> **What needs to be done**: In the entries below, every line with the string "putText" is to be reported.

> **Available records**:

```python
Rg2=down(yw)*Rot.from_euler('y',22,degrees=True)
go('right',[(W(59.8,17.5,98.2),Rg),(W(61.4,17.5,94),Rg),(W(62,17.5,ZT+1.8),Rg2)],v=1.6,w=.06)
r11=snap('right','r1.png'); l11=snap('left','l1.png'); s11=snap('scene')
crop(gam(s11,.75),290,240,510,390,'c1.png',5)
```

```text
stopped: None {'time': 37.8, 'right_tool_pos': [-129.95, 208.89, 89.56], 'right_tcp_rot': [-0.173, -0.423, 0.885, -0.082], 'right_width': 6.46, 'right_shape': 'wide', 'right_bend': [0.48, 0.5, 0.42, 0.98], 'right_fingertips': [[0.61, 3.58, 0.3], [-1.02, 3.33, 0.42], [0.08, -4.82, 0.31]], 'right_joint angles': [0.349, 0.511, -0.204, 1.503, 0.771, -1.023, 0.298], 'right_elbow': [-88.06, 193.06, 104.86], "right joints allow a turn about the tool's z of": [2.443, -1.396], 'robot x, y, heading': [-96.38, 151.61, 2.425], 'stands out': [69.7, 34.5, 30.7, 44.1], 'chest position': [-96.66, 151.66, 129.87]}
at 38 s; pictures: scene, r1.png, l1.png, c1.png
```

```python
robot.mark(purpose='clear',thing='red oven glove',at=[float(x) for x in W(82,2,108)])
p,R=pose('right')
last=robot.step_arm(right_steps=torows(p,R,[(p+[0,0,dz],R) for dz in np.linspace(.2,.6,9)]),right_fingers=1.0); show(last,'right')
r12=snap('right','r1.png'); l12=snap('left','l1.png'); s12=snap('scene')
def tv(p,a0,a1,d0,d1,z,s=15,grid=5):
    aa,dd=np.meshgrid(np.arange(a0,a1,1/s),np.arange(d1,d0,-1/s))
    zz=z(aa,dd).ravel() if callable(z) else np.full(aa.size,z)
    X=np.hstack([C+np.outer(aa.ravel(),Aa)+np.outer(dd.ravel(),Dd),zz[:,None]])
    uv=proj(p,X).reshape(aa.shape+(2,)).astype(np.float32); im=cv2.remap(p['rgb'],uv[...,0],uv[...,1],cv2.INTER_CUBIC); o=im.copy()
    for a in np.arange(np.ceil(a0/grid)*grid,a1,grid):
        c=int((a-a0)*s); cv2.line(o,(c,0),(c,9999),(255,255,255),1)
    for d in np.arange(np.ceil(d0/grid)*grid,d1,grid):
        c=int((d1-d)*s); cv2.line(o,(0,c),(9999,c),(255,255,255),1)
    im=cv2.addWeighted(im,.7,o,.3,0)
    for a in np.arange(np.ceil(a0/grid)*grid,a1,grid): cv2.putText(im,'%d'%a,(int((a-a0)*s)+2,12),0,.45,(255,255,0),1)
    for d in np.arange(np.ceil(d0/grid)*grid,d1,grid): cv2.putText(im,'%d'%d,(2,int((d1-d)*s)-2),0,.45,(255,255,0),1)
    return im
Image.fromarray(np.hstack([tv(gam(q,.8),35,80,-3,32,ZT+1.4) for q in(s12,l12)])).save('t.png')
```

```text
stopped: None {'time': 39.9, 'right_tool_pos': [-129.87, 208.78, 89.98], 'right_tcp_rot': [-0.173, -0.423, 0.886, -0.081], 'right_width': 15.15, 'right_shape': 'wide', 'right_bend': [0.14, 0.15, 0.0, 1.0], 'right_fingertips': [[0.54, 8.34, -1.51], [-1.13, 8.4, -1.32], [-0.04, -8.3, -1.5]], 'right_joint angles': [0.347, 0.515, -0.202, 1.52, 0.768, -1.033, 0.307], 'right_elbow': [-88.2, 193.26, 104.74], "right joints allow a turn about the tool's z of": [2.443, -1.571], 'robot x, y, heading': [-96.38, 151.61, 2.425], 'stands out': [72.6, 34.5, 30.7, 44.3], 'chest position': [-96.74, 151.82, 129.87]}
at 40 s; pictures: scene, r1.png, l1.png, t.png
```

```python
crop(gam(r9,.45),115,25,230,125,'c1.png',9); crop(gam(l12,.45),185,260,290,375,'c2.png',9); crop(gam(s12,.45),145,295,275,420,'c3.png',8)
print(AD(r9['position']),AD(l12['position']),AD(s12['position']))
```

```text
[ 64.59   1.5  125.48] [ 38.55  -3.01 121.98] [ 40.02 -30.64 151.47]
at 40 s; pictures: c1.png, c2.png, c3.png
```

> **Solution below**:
    for a in np.arange(np.ceil(a0/grid)*grid,a1,grid): cv2.putText(im,'%d'%a,(int((a-a0)*s)+2,12),0,.45,(255,255,0),1)
    for d in np.arange(np.ceil(d0/grid)*grid,d1,grid): cv2.putText(im,'%d'%d,(2,int((d1-d)*s)-2),0,.45,(255,255,0),1)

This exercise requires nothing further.